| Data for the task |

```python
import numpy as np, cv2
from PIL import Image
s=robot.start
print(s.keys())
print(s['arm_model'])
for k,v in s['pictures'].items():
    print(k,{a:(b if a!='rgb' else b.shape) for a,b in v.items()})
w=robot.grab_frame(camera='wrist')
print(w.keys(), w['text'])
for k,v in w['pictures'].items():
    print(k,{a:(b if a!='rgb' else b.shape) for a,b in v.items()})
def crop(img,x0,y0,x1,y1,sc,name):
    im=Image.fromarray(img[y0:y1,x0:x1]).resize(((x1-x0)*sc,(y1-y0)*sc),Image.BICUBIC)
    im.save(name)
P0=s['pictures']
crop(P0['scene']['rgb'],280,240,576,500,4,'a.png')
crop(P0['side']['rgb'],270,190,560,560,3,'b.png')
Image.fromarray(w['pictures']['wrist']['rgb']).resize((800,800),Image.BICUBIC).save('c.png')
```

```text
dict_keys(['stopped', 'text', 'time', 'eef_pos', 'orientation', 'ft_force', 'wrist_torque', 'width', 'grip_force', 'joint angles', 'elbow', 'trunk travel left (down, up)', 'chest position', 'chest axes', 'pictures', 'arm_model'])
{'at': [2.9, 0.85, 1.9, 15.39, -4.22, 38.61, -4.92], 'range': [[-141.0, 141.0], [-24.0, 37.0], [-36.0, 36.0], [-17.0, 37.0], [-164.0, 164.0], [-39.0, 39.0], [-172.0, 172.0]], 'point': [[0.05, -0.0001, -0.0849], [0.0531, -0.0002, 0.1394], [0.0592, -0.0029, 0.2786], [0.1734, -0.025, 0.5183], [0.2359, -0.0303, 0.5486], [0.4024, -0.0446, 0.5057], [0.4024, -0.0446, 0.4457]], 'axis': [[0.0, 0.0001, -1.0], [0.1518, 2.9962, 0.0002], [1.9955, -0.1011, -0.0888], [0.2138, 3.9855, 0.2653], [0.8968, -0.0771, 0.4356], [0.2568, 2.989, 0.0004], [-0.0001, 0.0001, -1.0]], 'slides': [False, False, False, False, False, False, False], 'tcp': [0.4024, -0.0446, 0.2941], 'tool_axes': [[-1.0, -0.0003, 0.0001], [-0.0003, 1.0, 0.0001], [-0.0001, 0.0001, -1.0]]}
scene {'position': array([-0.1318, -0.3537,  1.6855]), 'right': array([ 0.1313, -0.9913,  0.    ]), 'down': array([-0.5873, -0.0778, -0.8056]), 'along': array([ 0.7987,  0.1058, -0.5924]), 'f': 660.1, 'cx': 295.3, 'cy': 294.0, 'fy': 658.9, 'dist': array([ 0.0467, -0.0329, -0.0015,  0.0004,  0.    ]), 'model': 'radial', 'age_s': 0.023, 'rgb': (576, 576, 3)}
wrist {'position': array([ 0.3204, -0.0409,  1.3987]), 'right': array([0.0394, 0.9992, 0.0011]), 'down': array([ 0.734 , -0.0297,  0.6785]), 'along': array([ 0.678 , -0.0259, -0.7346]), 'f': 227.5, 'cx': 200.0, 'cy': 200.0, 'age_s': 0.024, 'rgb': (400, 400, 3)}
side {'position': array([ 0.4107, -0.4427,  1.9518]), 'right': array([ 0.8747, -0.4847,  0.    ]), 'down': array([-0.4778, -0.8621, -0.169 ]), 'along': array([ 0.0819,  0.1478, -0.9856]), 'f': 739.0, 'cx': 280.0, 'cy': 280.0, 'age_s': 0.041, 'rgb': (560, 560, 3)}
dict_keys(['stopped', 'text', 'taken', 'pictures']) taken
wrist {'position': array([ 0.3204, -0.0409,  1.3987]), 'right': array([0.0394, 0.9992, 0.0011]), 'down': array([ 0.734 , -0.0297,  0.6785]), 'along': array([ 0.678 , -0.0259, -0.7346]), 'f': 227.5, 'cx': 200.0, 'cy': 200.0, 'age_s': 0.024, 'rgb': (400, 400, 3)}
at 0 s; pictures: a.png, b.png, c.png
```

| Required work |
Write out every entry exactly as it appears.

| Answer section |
```python
import numpy as np, cv2
from PIL import Image
s=robot.start
print(s.keys())
print(s['arm_model'])
for k,v in s['pictures'].items():
    print(k,{a:(b if a!='rgb' else b.shape) for a,b in v.items()})
w=robot.grab_frame(camera='wrist')
print(w.keys(), w['text'])
for k,v in w['pictures'].items():
    print(k,{a:(b if a!='rgb' else b.shape) for a,b in v.items()})
def crop(img,x0,y0,x1,y1,sc,name):
    im=Image.fromarray(img[y0:y1,x0:x1]).resize(((x1-x0)*sc,(y1-y0)*sc),Image.BICUBIC)
    im.save(name)
P0=s['pictures']
crop(P0['scene']['rgb'],280,240,576,500,4,'a.png')
crop(P0['side']['rgb'],270,190,560,560,3,'b.png')
Image.fromarray(w['pictures']['wrist']['rgb']).resize((800,800),Image.BICUBIC).save('c.png')
```

```text
dict_keys(['stopped', 'text', 'time', 'eef_pos', 'orientation', 'ft_force', 'wrist_torque', 'width', 'grip_force', 'joint angles', 'elbow', 'trunk travel left (down, up)', 'chest position', 'chest axes', 'pictures', 'arm_model'])
{'at': [2.9, 0.85, 1.9, 15.39, -4.22, 38.61, -4.92], 'range': [[-141.0, 141.0], [-24.0, 37.0], [-36.0, 36.0], [-17.0, 37.0], [-164.0, 164.0], [-39.0, 39.0], [-172.0, 172.0]], 'point': [[0.05, -0.0001, -0.0849], [0.0531, -0.0002, 0.1394], [0.0592, -0.0029, 0.2786], [0.1734, -0.025, 0.5183], [0.2359, -0.0303, 0.5486], [0.4024, -0.0446, 0.5057], [0.4024, -0.0446, 0.4457]], 'axis': [[0.0, 0.0001, -1.0], [0.1518, 2.9962, 0.0002], [1.9955, -0.1011, -0.0888], [0.2138, 3.9855, 0.2653], [0.8968, -0.0771, 0.4356], [0.2568, 2.989, 0.0004], [-0.0001, 0.0001, -1.0]], 'slides': [False, False, False, False, False, False, False], 'tcp': [0.4024, -0.0446, 0.2941], 'tool_axes': [[-1.0, -0.0003, 0.0001], [-0.0003, 1.0, 0.0001], [-0.0001, 0.0001, -1.0]]}
scene {'position': array([-0.1318, -0.3537,  1.6855]), 'right': array([ 0.1313, -0.9913,  0.    ]), 'down': array([-0.5873, -0.0778, -0.8056]), 'along': array([ 0.7987,  0.1058, -0.5924]), 'f': 660.1, 'cx': 295.3, 'cy': 294.0, 'fy': 658.9, 'dist': array([ 0.0467, -0.0329, -0.0015,  0.0004,  0.    ]), 'model': 'radial', 'age_s': 0.023, 'rgb': (576, 576, 3)}
wrist {'position': array([ 0.3204, -0.0409,  1.3987]), 'right': array([0.0394, 0.9992, 0.0011]), 'down': array([ 0.734 , -0.0297,  0.6785]), 'along': array([ 0.678 , -0.0259, -0.7346]), 'f': 227.5, 'cx': 200.0, 'cy': 200.0, 'age_s': 0.024, 'rgb': (400, 400, 3)}
side {'position': array([ 0.4107, -0.4427,  1.9518]), 'right': array([ 0.8747, -0.4847,  0.    ]), 'down': array([-0.4778, -0.8621, -0.169 ]), 'along': array([ 0.0819,  0.1478, -0.9856]), 'f': 739.0, 'cx': 280.0, 'cy': 280.0, 'age_s': 0.041, 'rgb': (560, 560, 3)}
dict_keys(['stopped', 'text', 'taken', 'pictures']) taken
wrist {'position': array([ 0.3204, -0.0409,  1.3987]), 'right': array([0.0394, 0.9992, 0.0011]), 'down': array([ 0.734 , -0.0297,  0.6785]), 'along': array([ 0.678 , -0.0259, -0.7346]), 'f': 227.5, 'cx': 200.0, 'cy': 200.0, 'age_s': 0.024, 'rgb': (400, 400, 3)}
at 0 s; pictures: a.png, b.png, c.png
```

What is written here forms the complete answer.